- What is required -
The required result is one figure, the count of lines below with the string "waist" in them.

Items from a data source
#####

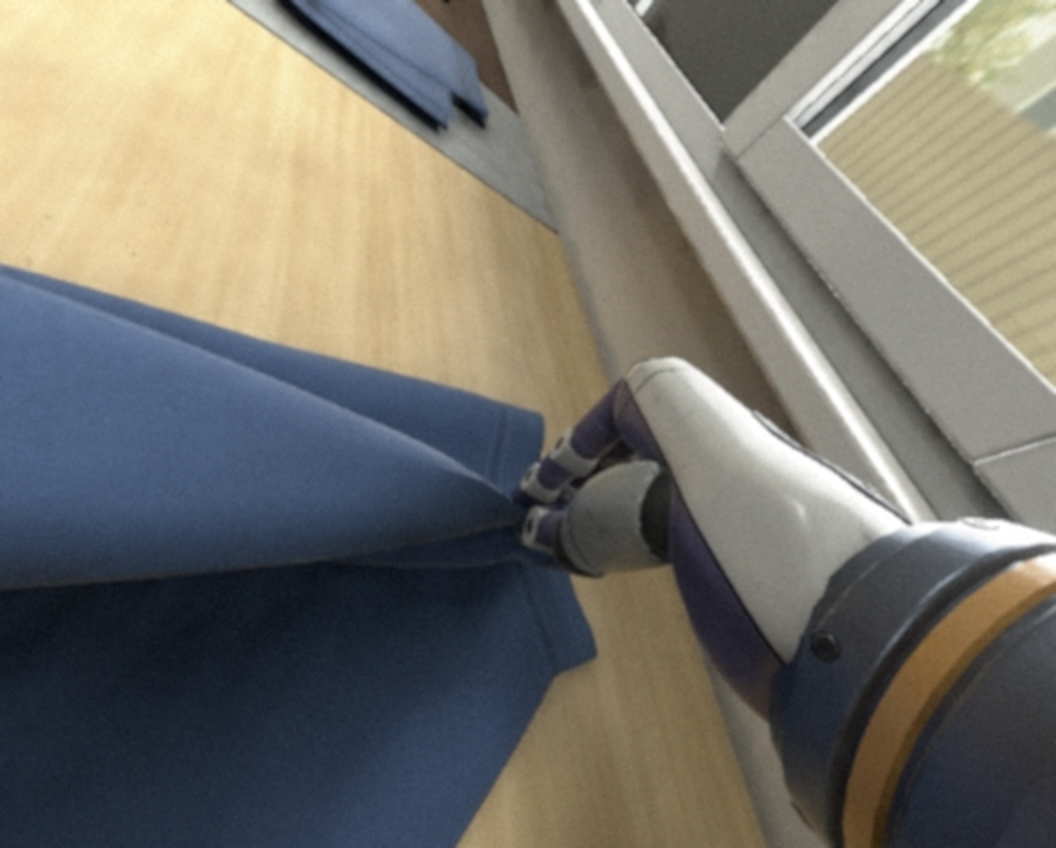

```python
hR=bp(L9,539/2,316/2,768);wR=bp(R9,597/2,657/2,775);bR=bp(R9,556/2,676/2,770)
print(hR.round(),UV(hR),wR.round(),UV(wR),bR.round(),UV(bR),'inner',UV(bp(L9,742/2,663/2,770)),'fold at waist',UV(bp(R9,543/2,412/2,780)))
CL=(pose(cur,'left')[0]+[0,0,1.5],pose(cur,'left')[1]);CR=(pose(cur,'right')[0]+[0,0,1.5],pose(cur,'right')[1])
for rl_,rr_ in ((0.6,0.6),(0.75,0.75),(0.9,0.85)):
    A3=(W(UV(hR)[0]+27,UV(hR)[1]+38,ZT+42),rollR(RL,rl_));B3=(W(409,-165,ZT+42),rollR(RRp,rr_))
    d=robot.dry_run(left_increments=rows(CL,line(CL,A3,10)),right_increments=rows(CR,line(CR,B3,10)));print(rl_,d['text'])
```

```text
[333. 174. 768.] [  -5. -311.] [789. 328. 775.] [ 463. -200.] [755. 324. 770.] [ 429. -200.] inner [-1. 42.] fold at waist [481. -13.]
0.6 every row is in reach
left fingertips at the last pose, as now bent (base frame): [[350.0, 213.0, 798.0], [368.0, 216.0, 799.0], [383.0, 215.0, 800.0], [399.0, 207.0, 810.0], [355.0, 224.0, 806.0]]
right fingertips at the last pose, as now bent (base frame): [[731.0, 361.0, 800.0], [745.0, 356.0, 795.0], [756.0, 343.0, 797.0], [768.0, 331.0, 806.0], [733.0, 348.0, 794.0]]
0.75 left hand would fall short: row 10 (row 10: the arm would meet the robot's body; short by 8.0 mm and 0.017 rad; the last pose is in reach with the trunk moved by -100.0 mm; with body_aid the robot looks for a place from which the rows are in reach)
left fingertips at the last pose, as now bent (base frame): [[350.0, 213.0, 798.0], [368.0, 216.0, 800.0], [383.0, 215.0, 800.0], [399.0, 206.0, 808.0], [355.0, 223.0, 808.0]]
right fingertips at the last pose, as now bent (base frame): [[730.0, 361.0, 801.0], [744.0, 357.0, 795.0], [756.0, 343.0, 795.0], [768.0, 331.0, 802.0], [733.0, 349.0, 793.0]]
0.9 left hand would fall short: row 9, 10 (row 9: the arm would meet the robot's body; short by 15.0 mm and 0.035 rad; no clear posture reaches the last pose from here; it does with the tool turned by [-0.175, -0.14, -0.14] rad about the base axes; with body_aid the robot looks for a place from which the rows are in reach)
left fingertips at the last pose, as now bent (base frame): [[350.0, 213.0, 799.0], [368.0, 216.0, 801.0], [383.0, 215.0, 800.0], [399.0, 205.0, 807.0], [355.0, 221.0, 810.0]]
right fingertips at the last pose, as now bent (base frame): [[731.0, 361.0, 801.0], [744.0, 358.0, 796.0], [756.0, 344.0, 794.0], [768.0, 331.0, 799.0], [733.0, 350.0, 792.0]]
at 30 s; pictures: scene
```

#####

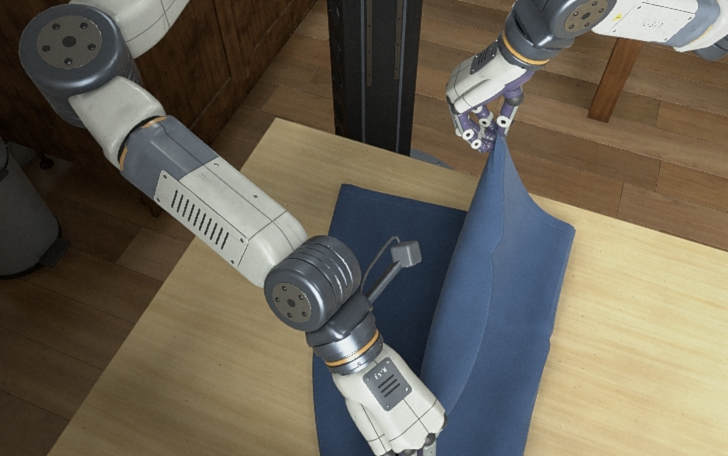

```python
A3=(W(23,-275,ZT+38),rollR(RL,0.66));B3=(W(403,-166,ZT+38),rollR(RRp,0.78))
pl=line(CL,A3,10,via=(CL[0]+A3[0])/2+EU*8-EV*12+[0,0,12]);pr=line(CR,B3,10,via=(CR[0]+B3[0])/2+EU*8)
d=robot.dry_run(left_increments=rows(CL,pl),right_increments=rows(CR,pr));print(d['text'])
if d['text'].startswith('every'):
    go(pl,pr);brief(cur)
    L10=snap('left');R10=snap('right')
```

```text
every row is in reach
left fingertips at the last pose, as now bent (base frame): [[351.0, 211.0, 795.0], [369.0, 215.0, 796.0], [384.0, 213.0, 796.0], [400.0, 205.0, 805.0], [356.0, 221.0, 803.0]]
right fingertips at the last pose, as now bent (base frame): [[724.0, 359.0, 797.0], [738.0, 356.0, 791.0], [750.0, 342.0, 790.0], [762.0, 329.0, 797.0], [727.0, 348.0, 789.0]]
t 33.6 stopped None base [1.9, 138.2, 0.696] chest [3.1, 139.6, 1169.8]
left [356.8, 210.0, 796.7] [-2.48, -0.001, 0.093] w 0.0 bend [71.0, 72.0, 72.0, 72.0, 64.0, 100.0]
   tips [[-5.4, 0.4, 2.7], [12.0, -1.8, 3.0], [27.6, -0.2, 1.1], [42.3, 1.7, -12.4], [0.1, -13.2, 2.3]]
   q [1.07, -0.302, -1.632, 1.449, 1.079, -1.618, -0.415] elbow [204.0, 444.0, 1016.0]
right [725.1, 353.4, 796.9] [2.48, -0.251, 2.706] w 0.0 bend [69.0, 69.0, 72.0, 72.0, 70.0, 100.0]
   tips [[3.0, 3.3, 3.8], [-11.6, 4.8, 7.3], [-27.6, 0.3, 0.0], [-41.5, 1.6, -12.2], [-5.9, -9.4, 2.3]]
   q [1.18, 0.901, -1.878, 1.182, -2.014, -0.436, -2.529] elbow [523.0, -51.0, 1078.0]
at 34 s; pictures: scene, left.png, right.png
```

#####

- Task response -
2